In such a world, where basic needs are met, then the attendant
hopelessness, anxiety and stress which fosters terrorism might be overcome
as well. This would lead perhaps to people leading lives where the measure
of one's existence need no longer be tied to the constraints of the market.
Leisure (as free work or play) would then trump over the need to enter the
job lottery (as a form of enforced servitude) and the realm of freedom
would triumph over the realm of necessity. Life would enter into a new
stage as freedom became the self-determination of one's desire rather than
the beguiling mirage of freedom, that remains in the end only the false
anarchy of an unregulated market (which is actually the dictatorship of the
insider.)

America's only response to terrorism so far has been to call for increased
militarization which in the words of an old David Bowie song is merely the
attempt to put out the fire with gasoline. (oil pun intended.)
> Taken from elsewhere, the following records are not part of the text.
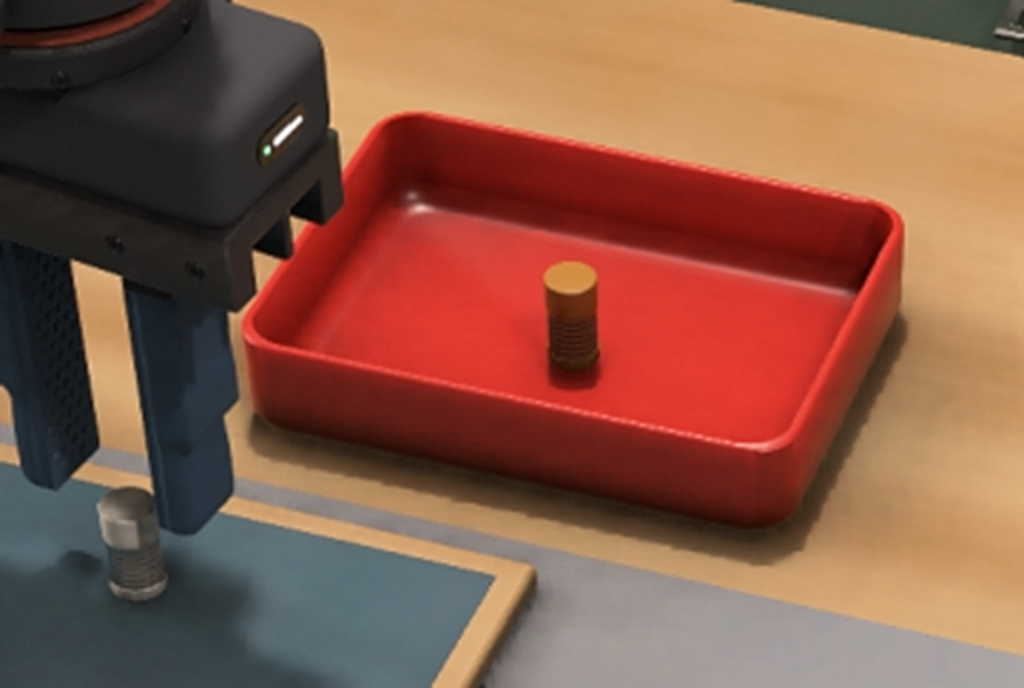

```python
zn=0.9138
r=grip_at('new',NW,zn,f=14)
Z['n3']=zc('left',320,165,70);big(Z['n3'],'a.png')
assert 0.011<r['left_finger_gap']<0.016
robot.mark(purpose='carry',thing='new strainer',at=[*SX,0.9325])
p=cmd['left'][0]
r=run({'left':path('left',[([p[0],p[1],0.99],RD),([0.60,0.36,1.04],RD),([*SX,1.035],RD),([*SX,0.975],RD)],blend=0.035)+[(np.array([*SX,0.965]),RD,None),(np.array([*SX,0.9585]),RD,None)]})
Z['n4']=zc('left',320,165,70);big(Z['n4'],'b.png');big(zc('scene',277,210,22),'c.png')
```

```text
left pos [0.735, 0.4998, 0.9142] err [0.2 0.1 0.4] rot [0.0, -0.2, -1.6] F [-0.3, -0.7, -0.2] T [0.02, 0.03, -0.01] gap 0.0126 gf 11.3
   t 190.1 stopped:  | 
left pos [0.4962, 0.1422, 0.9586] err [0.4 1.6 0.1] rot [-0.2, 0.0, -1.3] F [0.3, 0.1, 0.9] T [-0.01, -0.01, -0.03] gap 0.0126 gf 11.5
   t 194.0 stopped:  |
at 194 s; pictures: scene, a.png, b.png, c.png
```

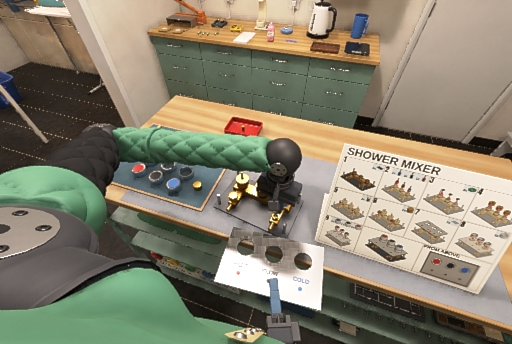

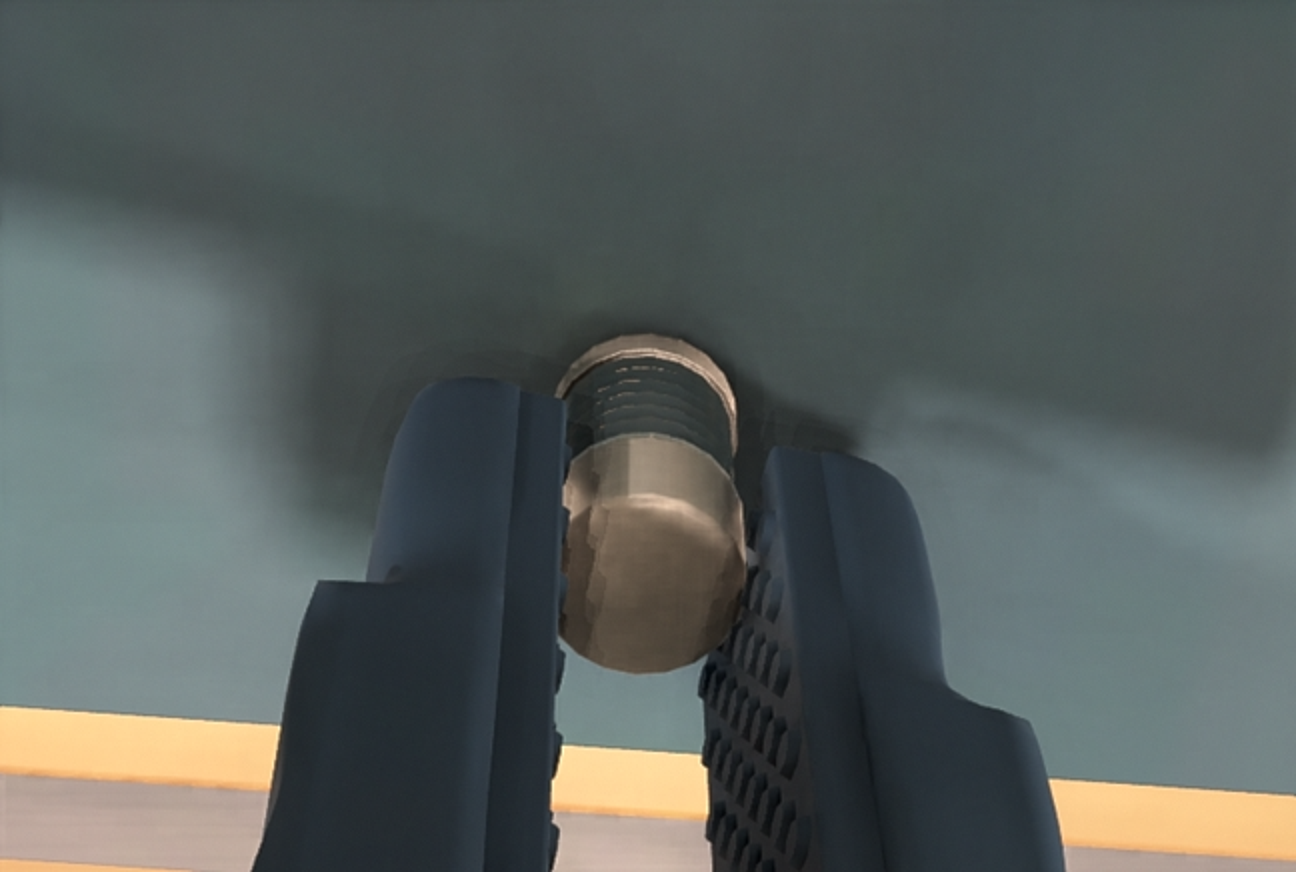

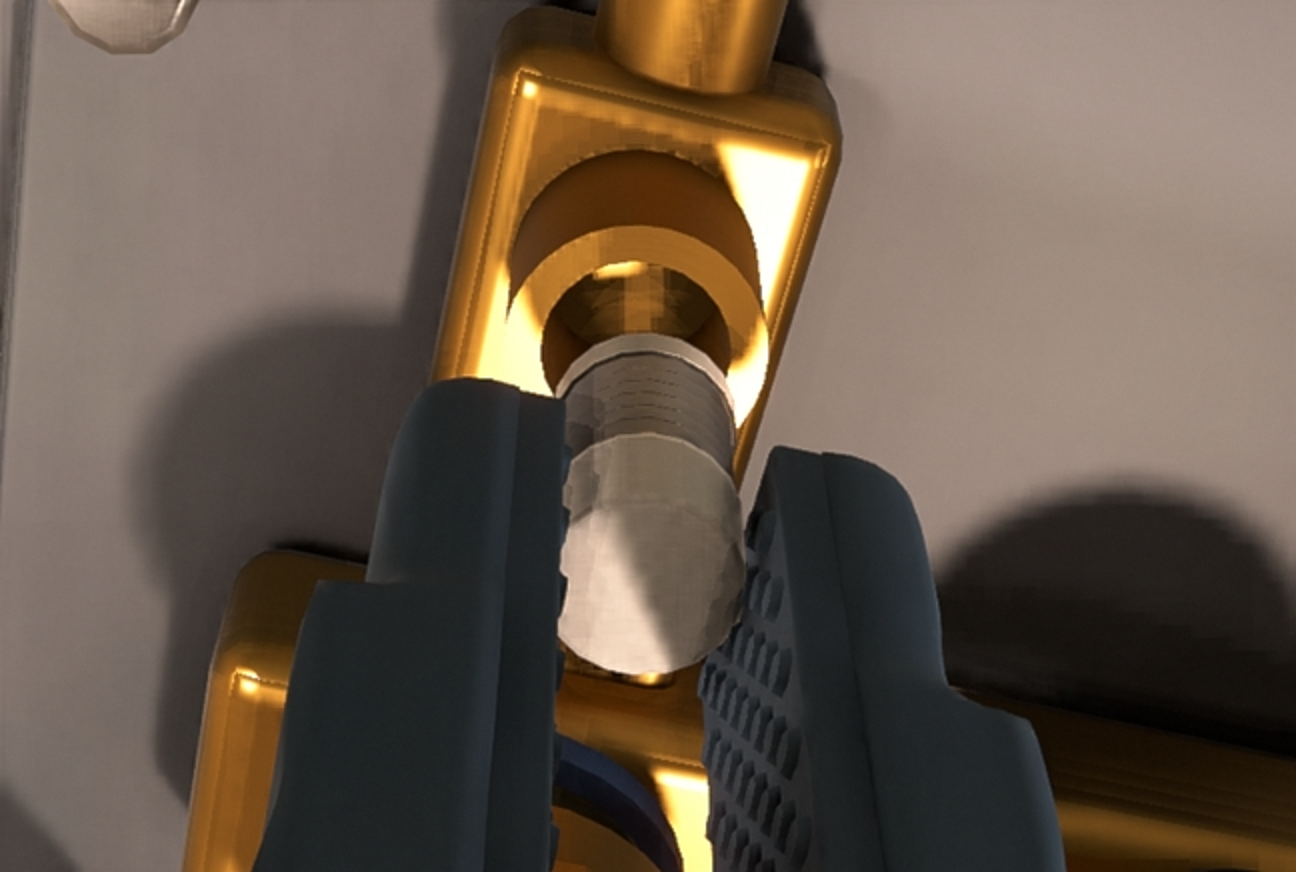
My hope is that now the middle class is now impacted upon in new ways by
globalization and the failures of unregulated insider trading. (Whether the
loss of technical jobs occurs domestically or through some other form of
global outsourcing), some of the class divisions may finally be overcome
and a new common cause may be established that attempts to create a greater
baseline for global economic and social security. My fear is that the
American Taliban in order to circumvent this threat will drag the country
into even deeper wars a more unstable world. Perhaps only history will
tell. They tried to tell us once it was over, but they were wrong.